It’s pumpkin season! With the cold season approaching us, all I want to do nowadays is stay home and curl up in a cozy blanket in front of the TV. Better yet, a nice warm pumpkin drink to go with it. I haven’t had boiled pumpkin in ages! It’s funny how being away from home makes you miss Hmong food so much, especially dishes you’ve had growing up that reminds you so much of the people you love. To me, boiled pumpkin makes me think of my grandma, Bee.
My grandma often made this when she was still around. She’d eat this served in a bowl along with other Hmong dishes. As a young child, I remember the way she would confidently cut off the pumpkin skin or rind with her large knife. The rind would fly straight across the room each time she cut off another piece of the thick, protective outer layer. It always looked scary watching her do this because I would get so afraid of her cutting off one of her fingers on accident! She was a pro of course, so that never happened, thankfully!
Memories of her prompted me to make kua taub tsuag. There’s something about making a dish you grew up with that makes you feel so much closer to home, especially to those who’ve passed on. Finding the right pumpkin to make kua taub tsuag was challenging for me because I’ve never had to do that before. I had to phone my parents and get their expert advice on this one. They told me that the ugly and old pumpkins taste the best, so I did my best to look for that. How do you (yes, you the reader!) pick the best pumpkin for kua taub tsuag?
Boiled pumpkin is a signature side dish for Hmong people that can taste sweet or bland, depending on how you like it. Sam calls it “old people food”, but I think he’s missing out! It’s most popular among older folks indeed but Hmong people of all ages eat and/or drink this. Growing up, I’ve only really liked the pumpkin broth and have never actually enjoyed eating the pumpkin itself. I can now proudly say that I eat and appreciate the taste of boiled pumpkin so much! I seriously can’t believe it took me so long to fall in love with it. Does anyone else feel the same way?

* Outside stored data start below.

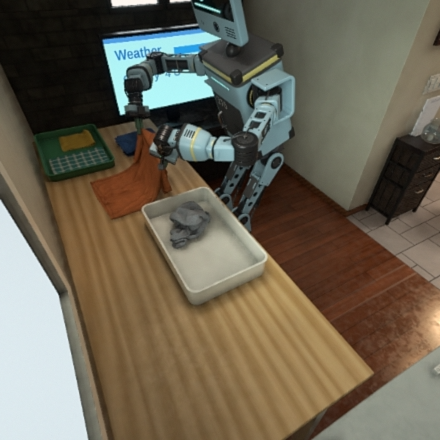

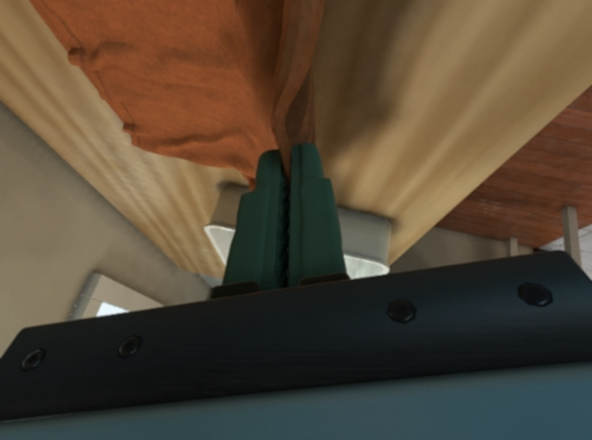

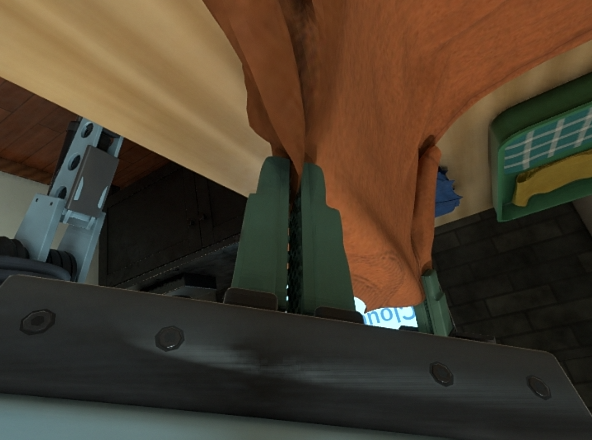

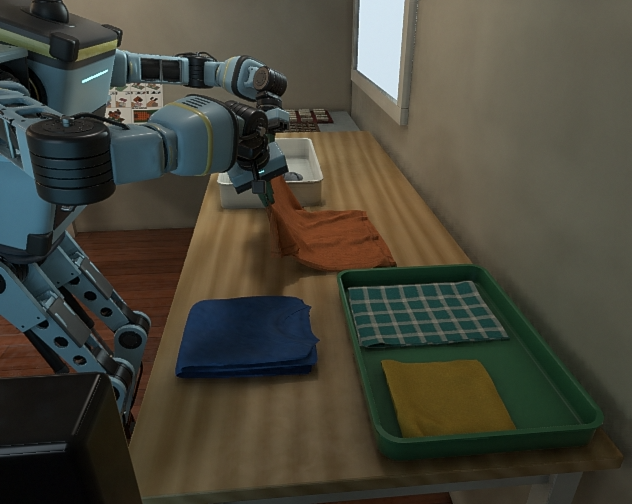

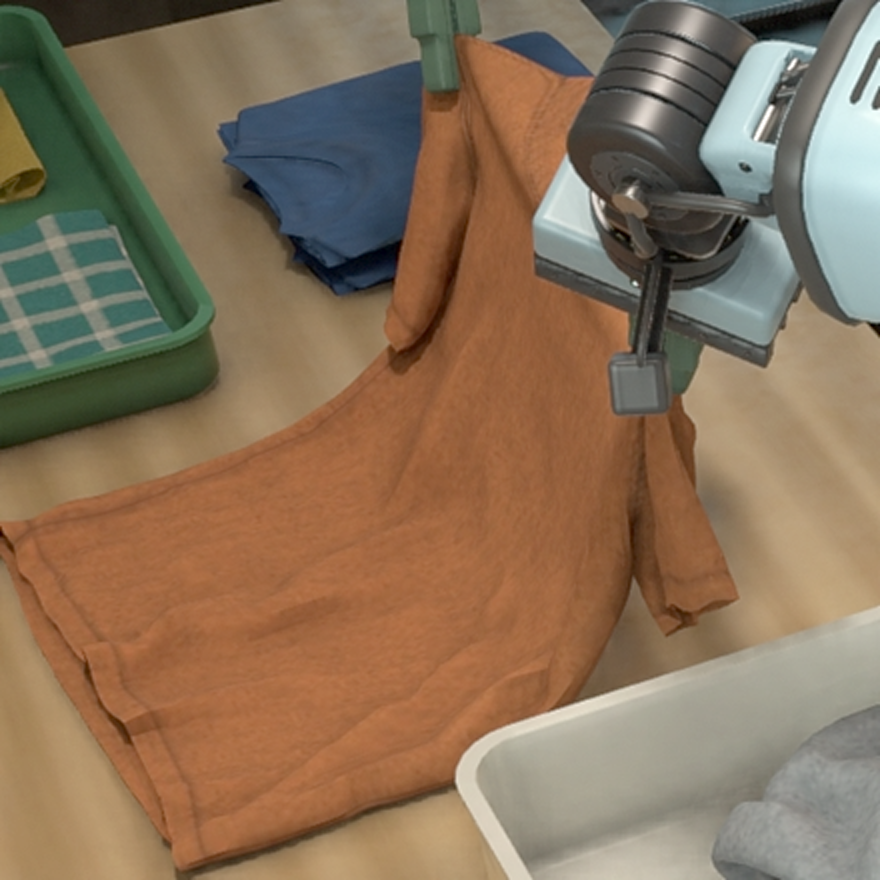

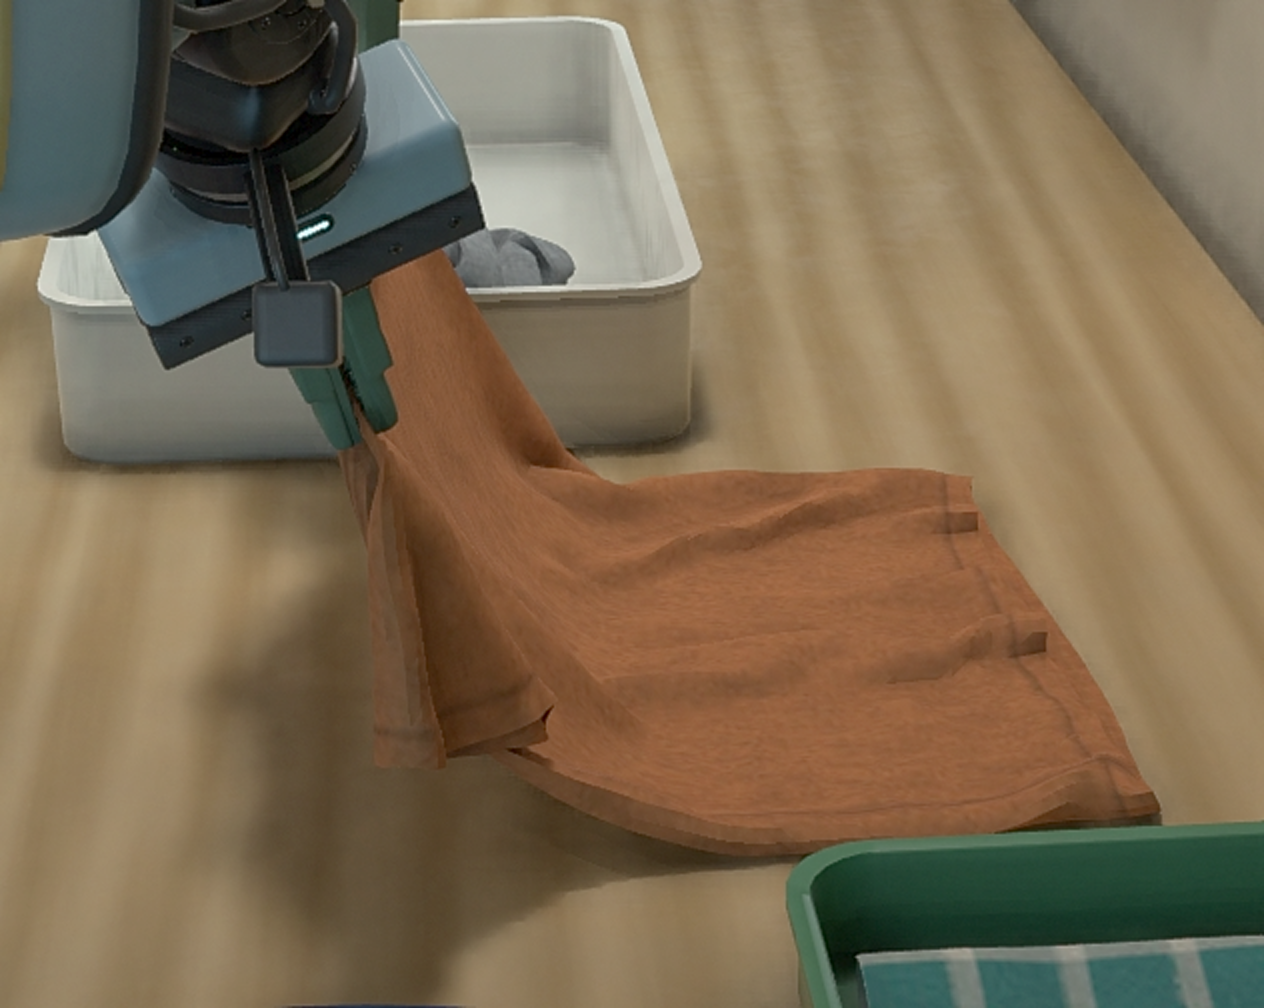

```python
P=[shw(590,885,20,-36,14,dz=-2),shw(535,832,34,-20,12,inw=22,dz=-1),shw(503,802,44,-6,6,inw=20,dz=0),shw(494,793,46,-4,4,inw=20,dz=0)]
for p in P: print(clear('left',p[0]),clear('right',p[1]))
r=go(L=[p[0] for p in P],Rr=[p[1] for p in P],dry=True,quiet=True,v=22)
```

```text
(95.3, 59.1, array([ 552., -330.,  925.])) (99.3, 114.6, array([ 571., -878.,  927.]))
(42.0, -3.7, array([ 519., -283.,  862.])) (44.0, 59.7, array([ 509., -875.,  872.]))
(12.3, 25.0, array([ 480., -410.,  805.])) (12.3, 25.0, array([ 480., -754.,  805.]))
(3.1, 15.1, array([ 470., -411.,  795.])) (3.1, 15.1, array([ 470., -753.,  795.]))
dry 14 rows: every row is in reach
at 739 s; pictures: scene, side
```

I really like adding kua taub tsuag to my plate of rice. It also never goes wrong with any Hmong dish. What do you enjoy the most about boiled pumpkin? What memories does it take you back to? Thanks for following along and I’ll see you guys in my next post! 🙂
- half of a medium-sized pumpkin
- 6-7 cups of water
- sugar, optional
- Pour water into a cooking pot and let it come to a boil over high heat.
- While waiting for the water to come to a boil, scoop out the insides.
- Use your knife to cut off the skin or rind of the pumpkin.
- Cut the pumpkin into medium-sized cubes then rinse with water.
- Once your water is boiling, put in the cubed pumpkin and cook for 15 minutes or until pumpkin is soft.
- Optional: Add sugar to your desired taste.